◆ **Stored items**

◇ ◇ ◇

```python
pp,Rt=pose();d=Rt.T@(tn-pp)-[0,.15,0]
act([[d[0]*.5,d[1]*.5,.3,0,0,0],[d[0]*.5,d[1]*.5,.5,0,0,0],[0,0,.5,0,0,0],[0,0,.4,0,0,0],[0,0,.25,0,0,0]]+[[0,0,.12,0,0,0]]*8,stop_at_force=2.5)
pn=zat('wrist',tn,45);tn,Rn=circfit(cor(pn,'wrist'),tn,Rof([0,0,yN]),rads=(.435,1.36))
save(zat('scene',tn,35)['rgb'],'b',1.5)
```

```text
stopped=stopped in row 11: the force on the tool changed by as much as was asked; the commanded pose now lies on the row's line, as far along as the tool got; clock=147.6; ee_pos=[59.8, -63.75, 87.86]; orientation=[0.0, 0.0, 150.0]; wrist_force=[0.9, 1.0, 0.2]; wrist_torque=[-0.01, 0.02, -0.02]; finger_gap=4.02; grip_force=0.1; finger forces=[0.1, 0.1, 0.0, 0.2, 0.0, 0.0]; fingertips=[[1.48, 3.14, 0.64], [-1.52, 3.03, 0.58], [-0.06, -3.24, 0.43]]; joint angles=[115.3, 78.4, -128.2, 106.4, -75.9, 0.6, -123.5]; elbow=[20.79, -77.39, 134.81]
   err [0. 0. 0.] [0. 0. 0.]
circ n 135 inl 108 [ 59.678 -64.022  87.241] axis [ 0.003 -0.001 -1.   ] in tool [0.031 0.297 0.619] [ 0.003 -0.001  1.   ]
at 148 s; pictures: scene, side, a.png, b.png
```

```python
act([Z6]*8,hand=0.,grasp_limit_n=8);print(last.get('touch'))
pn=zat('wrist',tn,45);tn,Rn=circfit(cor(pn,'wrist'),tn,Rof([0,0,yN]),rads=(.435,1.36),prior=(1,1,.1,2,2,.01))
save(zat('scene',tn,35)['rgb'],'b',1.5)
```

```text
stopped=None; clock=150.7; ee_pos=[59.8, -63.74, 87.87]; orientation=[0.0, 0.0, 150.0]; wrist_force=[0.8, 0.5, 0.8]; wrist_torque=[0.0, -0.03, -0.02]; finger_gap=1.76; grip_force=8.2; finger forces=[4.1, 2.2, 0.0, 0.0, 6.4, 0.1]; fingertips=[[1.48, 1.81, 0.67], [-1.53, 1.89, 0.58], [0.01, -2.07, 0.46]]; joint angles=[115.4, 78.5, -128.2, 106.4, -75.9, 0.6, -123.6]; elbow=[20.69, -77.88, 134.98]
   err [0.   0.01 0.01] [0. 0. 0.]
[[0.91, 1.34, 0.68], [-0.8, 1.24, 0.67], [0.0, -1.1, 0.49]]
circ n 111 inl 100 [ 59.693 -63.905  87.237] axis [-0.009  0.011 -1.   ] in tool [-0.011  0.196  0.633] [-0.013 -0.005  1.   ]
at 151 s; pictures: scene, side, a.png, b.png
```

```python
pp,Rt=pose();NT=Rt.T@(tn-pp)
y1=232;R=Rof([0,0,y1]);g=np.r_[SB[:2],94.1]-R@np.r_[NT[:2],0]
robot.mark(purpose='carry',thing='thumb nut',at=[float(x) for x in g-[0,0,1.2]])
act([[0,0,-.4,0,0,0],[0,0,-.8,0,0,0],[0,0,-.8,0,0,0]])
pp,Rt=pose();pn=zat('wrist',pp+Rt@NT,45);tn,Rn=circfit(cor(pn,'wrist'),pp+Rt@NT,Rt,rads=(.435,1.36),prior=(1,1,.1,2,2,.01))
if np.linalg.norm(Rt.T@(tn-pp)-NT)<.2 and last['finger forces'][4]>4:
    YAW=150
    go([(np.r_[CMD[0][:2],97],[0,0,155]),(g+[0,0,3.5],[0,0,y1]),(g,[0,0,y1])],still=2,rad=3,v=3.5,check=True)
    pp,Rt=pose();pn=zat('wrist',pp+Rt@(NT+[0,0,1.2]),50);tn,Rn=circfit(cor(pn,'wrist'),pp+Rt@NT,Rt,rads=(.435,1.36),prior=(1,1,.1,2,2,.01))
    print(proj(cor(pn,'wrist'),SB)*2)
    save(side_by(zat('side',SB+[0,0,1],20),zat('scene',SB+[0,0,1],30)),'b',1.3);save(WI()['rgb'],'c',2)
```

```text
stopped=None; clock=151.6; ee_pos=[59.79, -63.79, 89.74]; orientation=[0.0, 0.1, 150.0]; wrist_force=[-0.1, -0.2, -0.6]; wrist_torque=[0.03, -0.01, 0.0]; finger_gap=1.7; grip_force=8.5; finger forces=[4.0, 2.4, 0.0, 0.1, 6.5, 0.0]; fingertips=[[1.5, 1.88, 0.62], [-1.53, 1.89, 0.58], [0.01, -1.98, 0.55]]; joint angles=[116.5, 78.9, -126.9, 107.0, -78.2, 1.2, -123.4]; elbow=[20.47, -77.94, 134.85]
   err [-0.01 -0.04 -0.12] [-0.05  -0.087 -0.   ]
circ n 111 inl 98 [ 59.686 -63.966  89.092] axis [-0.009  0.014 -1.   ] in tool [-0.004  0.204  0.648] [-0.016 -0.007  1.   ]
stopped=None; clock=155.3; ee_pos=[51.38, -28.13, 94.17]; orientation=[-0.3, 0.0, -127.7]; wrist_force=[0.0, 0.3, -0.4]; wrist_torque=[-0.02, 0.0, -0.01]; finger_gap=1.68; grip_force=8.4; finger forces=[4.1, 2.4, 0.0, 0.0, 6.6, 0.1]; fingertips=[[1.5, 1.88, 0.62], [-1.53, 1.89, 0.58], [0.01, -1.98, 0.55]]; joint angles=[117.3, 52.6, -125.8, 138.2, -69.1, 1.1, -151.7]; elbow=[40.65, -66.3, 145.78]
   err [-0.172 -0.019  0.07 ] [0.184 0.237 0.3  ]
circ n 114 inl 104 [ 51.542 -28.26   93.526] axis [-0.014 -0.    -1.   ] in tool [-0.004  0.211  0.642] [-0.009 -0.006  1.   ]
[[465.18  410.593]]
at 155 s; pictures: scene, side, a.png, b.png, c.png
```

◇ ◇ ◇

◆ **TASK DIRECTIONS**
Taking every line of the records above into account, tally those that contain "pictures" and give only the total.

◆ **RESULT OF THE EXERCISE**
3